И она тоже сейчас очень хотела вновь обрести семью, хотя и страшилась признаться в этом даже самой себе. Но ведь главное — лед растаял. А все остальное — дело наживное…
Хортон умел ждать. Умел терпеть и сидеть в засаде. Особенно, если эта засада прямо в доме Мадлены…
Особенно в такой тишине, настолько наполненной чувствами и порывами, что едва по швам не трещала…
Какое-то время на кухне висела напряженная тишина. Я не могла ничего сказать. Просто не находилась с ответом. Хортон молчал, глотал свой чай и тоже не проронил ни слова. Смотрел прямо. Не отводя глаз.
И это будоражило меня куда больше, чем если бы он смутился и спрятал взгляд.
Вдруг пронзили новые ощущения. Он понимал, что с ним происходит. Также, как безнадежно больной знает, что творится с его телом.
И для Хортона это тоже было сродни болезни. Тяжелой и трудно переносимой. Потому, что зависимость от кого-то стала для него внове. Уязвимость, открытость перед причиной этой зависимости тоже.
Кажется, он даже от своего Аскольда Гойского не зависел. Был у того на службе. Но исключительно по собственной воле. Мог развернуться и уйти в любую минуту. Но ему нравилось. Именно нравилось!
А вот сейчас Хортон был со мной не потому, что ему нравилось, а потому, что иначе он просто не мог…
Понимание этого совершенно сбило меня с ног. Я бы даже сказала — оглушило.
Я первой прервала наш диалог взглядов и отвела глаза.
Хортон странно, невесело усмехнулся, мотнул головой еще раз. Я уже привыкла к этому его жесту. Словно пожиратель никак не мог сбросить наваждение.
После этого Хортон встал и отправился готовить. Хотя я ни о чем его не просила.
Я все еще пыталась как-то привыкнуть к тому, что узнала. Смириться, что ли… С тем, что теперь от меня зависел этот огромный, непоколебимый ни перед болью, ни перед немощью демон. Это я отлично сегодня увидела, когда Хортон явился ко мне — обожженный и раненый.
Тем временем, пожиратель ловко сварганил нам яичницу с беконом и заварил свежий чай с липовым цветом.

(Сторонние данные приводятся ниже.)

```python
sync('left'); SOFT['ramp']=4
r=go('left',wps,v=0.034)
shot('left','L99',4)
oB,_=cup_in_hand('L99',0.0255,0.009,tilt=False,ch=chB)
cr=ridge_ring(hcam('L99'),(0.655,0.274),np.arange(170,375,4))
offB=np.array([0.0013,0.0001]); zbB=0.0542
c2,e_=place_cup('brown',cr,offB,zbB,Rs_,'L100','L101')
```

Готовил он, и правда, без напряга. Тут я немного промахнулась с испытанием. Надо было попросить вымыть полы, надеть женскую юбку…
Представляю его в этом одеянии… Наверное, умерла бы от смеха…
Если в этой Вселенной вообще найдется юбка такого размера…
За ужином разговор пошел совершенно нейтральный.
Как будто пожиратель хотел дать мне передышку. Позволить расслабиться.
И ему это удалось в полной мере.
Хортон рассказывал о Дегоште то, чего я еще не знала, а я слушала и впитывала, как губка.
Ну а что? Во-первых, полезно для моей работы. Во-вторых, интересно. В-третьих, когда еще выдастся возможность узнать все из первых рук?
Даже странно. Я уже очень давно не общалась с мужчиной вот так. По-дружески.
Словно мы давние приятели. Знакомы тысячу лет и почти проникли, проросли друг в друга.
И — главное — я ощущала словно знаю Хортона лет сто, но при этом мне не было с ним скучно! Я впервые испытывала нечто подобное после смерти второго мужа…
— И что у вас сейчас все в восторге от нового правителя и довольны всеми его решениями? — уточняла я, потому что Хортон заикнулся, что Аскольда Энберского подданные просто обожают. Практически боготворят.
— Да. Аскольда все любят.
— Хм… Странно. Обычно власть имущих не особенно жалует простой народ. Максимум — уважает…
— На Земле. На Земле правит тот, кто хорошо обещает, так сказать: виртуозно играет на желаниях и нуждах населения. В Дергоште — тот, кто хорошо действует. Слова у нас стоят мало.
— То есть Аскольд Энберский многое сделал для своего народа?